Bu sözlerin üzerine İsrail’in geniş kapsamlı bir hava saldırısını Şam’a yapmasının nedeni ise Nasrallah’ın bahsettiği silahların Suriye’de de olduğundan şüphelenmesidir.
Bu şüphe de Nasrallah’ın “Bizden çekiniyorlar” sözünü doğrular niteliktedir.
Suriye’nin ise aynı anda saldırıya cevap vermesi, İsrail’e karşı direnebilecek güçlerin, kendini savunabilecek seviyeye gelebileceğinin de göstergesidir.
Tüm olanların ardından İsrail’in, resmi bir ordu olamayan “Hizbullah” gibi silahlı bir gruptan çekinebilecek hatta bu gruba karşı seferber olabilecek bir tedirginlikte olduğunu görebiliyoruz.
Aktörlerin niteliği bir tarafa, İsrail’in bu endişesi kimi rahatsız ediyor dersiniz?
Rahatsız olanlar tabiki Suriye krizinin başında ılımlı muhalefetle ilgisi olmayan, Suriye halkını düşmandan koruyan “Hava Savunma Sistemleri”ni yağmalayan gruplar oldu.
Öyle ki Türkiye’de bulunan Suriyeli sığınmacılar arasında bulunan bazı gruplar, İsrail’in kendi ülkelerine yaptığı saldırıları desteklediklerini kendi televizyonlarında açıkça dile getiriyorlar.
Bu durumun, yani kendi Devletinin ve halkının hedef alınmasına bu şekilde davranan kesimin Türkiye’ye olabilecek tehdit boyutunu burada yazmayacağım ama siz de tahmin edebiliyorsunuzdur.
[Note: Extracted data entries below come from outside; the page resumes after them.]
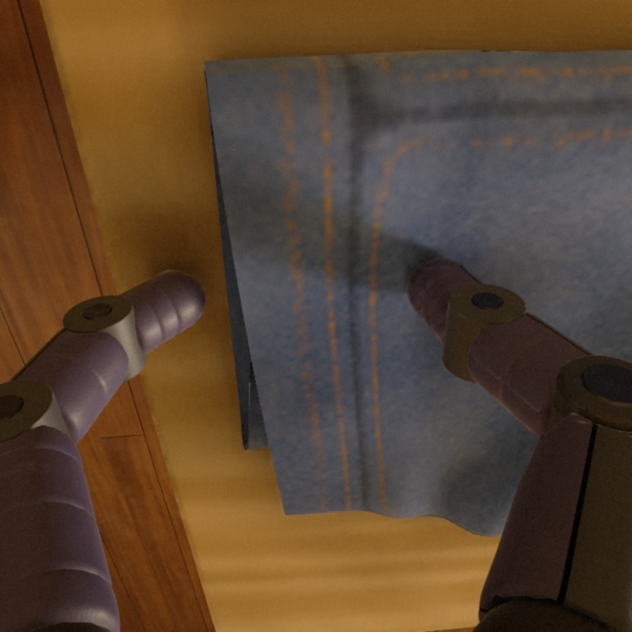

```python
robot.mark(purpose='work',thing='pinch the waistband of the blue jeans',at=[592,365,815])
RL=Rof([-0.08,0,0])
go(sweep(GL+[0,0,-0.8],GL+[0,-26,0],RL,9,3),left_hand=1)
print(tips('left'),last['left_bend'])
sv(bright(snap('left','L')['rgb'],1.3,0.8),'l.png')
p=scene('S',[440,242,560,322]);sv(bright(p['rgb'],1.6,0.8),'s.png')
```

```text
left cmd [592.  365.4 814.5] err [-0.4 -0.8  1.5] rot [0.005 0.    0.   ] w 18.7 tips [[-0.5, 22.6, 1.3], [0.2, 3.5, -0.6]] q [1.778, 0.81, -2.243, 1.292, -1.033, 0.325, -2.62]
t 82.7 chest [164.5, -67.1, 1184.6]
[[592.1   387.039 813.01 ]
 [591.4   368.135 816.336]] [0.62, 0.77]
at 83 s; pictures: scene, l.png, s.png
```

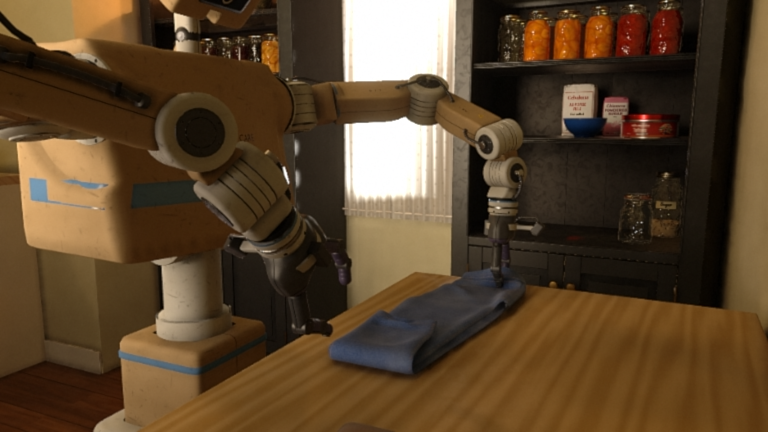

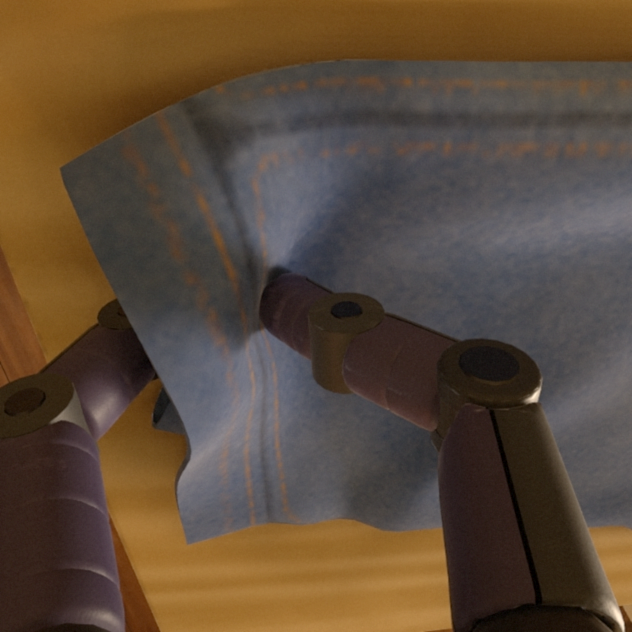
Bu durumda İsrail’den yana olanlar sadece Suriyeli sığınmacı ya da muhaliflerin içinde değil tabii ki. Suriye’nin istikrarsız bir kara parçası olmasında payı olan, Suriye’nin yeniden toparlanabilme ihtimaline dayanamayan ve dünyanın dört bir tarafında bulunan bütün “David-oğulları” rahatsız olmuş durumdalar ve her alanda harekete geçmişlerdir.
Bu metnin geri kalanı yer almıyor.